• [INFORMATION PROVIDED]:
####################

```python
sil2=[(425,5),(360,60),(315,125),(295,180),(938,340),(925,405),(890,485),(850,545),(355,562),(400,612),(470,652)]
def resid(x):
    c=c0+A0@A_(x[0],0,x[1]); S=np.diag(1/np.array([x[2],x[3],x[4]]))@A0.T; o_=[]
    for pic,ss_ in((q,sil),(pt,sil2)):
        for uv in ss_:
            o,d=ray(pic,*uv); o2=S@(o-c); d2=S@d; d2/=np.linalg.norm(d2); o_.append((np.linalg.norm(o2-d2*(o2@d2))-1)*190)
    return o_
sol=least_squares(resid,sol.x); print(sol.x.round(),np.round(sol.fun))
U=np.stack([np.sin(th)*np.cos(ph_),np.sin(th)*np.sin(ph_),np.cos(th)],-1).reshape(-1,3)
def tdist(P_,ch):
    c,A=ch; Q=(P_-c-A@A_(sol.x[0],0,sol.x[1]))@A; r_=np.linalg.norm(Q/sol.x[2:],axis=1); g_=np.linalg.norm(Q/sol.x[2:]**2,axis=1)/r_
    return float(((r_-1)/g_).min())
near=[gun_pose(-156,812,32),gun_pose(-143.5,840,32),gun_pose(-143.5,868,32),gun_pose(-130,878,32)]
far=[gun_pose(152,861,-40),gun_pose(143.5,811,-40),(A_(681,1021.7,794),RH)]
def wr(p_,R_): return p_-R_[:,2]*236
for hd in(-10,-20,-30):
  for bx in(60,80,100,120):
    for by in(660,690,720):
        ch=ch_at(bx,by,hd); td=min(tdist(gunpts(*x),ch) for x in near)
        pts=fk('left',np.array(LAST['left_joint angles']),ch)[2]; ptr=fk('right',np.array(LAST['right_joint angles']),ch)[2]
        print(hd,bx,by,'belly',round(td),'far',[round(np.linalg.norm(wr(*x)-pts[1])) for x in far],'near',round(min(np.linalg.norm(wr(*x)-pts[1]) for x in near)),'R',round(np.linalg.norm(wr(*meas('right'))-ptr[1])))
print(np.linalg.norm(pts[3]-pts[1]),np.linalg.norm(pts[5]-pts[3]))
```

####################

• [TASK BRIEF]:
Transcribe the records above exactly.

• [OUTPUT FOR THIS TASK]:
```python
sil2=[(425,5),(360,60),(315,125),(295,180),(938,340),(925,405),(890,485),(850,545),(355,562),(400,612),(470,652)]
def resid(x):
    c=c0+A0@A_(x[0],0,x[1]); S=np.diag(1/np.array([x[2],x[3],x[4]]))@A0.T; o_=[]
    for pic,ss_ in((q,sil),(pt,sil2)):
        for uv in ss_:
            o,d=ray(pic,*uv); o2=S@(o-c); d2=S@d; d2/=np.linalg.norm(d2); o_.append((np.linalg.norm(o2-d2*(o2@d2))-1)*190)
    return o_
sol=least_squares(resid,sol.x); print(sol.x.round(),np.round(sol.fun))
U=np.stack([np.sin(th)*np.cos(ph_),np.sin(th)*np.sin(ph_),np.cos(th)],-1).reshape(-1,3)
def tdist(P_,ch):
    c,A=ch; Q=(P_-c-A@A_(sol.x[0],0,sol.x[1]))@A; r_=np.linalg.norm(Q/sol.x[2:],axis=1); g_=np.linalg.norm(Q/sol.x[2:]**2,axis=1)/r_
    return float(((r_-1)/g_).min())
near=[gun_pose(-156,812,32),gun_pose(-143.5,840,32),gun_pose(-143.5,868,32),gun_pose(-130,878,32)]
far=[gun_pose(152,861,-40),gun_pose(143.5,811,-40),(A_(681,1021.7,794),RH)]
def wr(p_,R_): return p_-R_[:,2]*236
for hd in(-10,-20,-30):
  for bx in(60,80,100,120):
    for by in(660,690,720):
        ch=ch_at(bx,by,hd); td=min(tdist(gunpts(*x),ch) for x in near)
        pts=fk('left',np.array(LAST['left_joint angles']),ch)[2]; ptr=fk('right',np.array(LAST['right_joint angles']),ch)[2]
        print(hd,bx,by,'belly',round(td),'far',[round(np.linalg.norm(wr(*x)-pts[1])) for x in far],'near',round(min(np.linalg.norm(wr(*x)-pts[1]) for x in near)),'R',round(np.linalg.norm(wr(*meas('right'))-ptr[1])))
print(np.linalg.norm(pts[3]-pts[1]),np.linalg.norm(pts[5]-pts[3]))
```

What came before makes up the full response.